NASA Unleashes Commercial Space Race to Mars

In a bold move shaking up the exclusive domain of publicly-funded Mars exploration, NASA is inviting private companies along for the journey to the Red Planet. The space agency just awarded a dozen research contracts to nine different commercial firms as the first step towards potential future commercial support for Mars missions.

NASA Unleashes Commercial Space Race to Mars
NASA Unleashes Commercial Space Race to Mars

It’s the latest signal that NASA is actively seeking to replicate its successful commercial partnerships for lunar operations on an even grander scale – tapping the innovation and cost-efficiency of the private space industry to open up new frontiers on Mars.

“These are important first steps for NASA to understand the feasibility and risks of leveraging commercial technologies for Mars missions,” said Paul Hertz, director of NASA’s astrophysics division. “We want to develop a new paradigm of more frequent, lower-cost voyages through government-industry partnerships.”

The contracts, while modest at $200,000 to $300,000 each, cover a wide range of potential Mars commercial services like payload transport, surface imaging, communications relays and more. Aerospace giants like Lockheed Martin and Blue Origin were selected alongside visionary startups like Firefly Aerospace and Impulse Space.

Nearly all the concepts adapt existing private capabilities being pioneered for the Moon and Earth orbit to the much more challenging Mars environment and distances. The 12-week studies will wrap in August, informing NASA’s planning for potential future solicitations and contracts.

It comes just weeks after NASA essentially scrapped plans for a conventional, multibillion-dollar government-led Mars Sample Return mission in favor of a still-undetermined commercial alternative likely relying heavily on private partnerships.

 

The shift mirrors NASA’s highly successful Commercial Lunar Payload Services (CLPS) program, which has facilitated dozens of commercial lunar deliveries and the first private Moon landers. Like CLPS, these Mars study awards show NASA’s growing comfort collaborating directly with smaller, cutting-edge space startups.

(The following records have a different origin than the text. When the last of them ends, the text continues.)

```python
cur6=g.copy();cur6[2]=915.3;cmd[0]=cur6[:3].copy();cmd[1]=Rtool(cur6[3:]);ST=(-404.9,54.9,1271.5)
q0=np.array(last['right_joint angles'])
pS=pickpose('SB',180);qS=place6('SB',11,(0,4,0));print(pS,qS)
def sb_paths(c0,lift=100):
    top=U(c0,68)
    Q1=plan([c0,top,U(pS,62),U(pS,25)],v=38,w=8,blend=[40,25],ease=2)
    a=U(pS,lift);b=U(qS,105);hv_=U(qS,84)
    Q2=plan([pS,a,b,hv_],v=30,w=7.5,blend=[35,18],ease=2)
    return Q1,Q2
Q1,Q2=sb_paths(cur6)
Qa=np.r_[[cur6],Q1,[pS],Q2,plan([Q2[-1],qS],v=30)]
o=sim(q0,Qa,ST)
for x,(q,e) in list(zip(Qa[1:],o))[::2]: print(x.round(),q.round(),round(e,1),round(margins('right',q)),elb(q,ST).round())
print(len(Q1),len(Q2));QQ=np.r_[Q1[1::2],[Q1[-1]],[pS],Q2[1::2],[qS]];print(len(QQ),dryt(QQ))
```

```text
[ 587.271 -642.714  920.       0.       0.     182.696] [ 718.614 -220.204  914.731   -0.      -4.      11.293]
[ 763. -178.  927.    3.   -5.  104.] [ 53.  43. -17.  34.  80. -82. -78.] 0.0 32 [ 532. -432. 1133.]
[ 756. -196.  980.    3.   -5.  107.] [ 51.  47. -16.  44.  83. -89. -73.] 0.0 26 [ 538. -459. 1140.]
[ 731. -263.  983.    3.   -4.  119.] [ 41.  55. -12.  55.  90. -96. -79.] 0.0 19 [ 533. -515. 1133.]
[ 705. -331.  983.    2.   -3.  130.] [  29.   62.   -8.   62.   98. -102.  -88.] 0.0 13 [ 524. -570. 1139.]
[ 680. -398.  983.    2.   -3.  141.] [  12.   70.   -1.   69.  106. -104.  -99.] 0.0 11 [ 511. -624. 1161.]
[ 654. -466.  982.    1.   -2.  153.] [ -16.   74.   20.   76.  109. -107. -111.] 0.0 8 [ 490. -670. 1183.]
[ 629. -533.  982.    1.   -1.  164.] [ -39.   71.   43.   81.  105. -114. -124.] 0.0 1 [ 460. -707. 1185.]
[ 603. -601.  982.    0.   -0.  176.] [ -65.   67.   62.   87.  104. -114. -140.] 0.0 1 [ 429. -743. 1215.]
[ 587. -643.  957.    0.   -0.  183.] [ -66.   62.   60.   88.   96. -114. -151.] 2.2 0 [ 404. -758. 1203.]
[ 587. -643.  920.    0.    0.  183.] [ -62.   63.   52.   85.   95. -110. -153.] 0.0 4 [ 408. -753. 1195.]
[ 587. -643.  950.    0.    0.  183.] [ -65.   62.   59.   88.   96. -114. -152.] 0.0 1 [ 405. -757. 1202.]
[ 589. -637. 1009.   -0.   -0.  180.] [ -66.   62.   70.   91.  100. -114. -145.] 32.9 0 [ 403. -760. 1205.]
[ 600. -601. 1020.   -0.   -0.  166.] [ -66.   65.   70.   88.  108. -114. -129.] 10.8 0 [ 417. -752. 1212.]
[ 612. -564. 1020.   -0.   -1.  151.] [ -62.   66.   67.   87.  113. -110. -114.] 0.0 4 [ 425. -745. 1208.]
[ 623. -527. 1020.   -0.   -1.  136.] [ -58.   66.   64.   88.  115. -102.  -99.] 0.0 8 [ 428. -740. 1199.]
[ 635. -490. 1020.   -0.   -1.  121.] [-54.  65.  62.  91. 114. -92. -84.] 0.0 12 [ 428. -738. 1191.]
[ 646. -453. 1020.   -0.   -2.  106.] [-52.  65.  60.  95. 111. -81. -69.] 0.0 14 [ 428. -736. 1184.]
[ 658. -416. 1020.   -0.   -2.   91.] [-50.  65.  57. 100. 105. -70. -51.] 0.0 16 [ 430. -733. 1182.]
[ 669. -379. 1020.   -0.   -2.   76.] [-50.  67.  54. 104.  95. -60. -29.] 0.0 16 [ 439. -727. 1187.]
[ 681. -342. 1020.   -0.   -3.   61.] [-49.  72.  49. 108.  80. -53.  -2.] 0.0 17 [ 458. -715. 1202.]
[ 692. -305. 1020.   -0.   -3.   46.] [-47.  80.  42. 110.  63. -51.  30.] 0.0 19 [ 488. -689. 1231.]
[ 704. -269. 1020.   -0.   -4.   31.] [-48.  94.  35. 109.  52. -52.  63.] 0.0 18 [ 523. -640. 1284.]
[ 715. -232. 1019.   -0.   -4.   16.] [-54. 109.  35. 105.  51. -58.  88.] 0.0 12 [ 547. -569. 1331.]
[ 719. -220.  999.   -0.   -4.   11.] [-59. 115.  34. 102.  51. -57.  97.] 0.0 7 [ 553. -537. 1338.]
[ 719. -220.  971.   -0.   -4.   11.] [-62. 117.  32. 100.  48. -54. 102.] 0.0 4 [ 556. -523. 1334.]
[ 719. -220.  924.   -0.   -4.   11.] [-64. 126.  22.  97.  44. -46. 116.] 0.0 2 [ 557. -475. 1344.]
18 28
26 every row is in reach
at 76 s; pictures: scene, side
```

Of course, the technological hurdles of operating robotic explorers hundreds of millions of miles from Earth are sure to be exponentially greater than anything yet accomplished around the Moon’s relatively close orbit. But that only amplifies the disruptive potential of innovative private players.

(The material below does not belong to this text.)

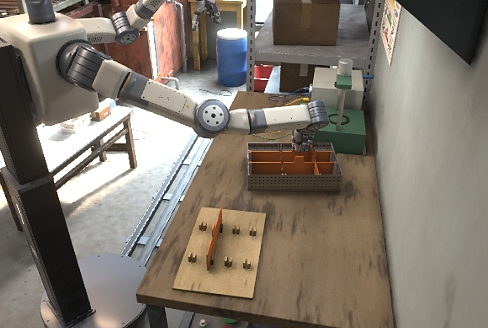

“Partnerships with commercial companies could enable more frequent measurement and capabilities than any one partner could provide alone,” said Chris Culbert, manager of NASA’s Mars Relay Network Office. “It could truly revolutionize how NASA explores the red planet.”

While Mars has historically been the exclusive domain of global superpowers’ space programs, NASA clearly recognizes private firms have become too capable to ignore – a realization with massive implications.

 

As industry upstarts prove their mettle delivering big results with leaner budgets and bolder timelines, the future of Mars exploration may shift decisively towards a commercial space race.

So get ready to hear a lot more about companies like Impulse, Firefly, and Astrobotic in the coming years. If all goes according to NASA’s plan, these private pioneers could soon find themselves following in the first human bootprints on the Moon by also becoming the first commercial explorers on Mars.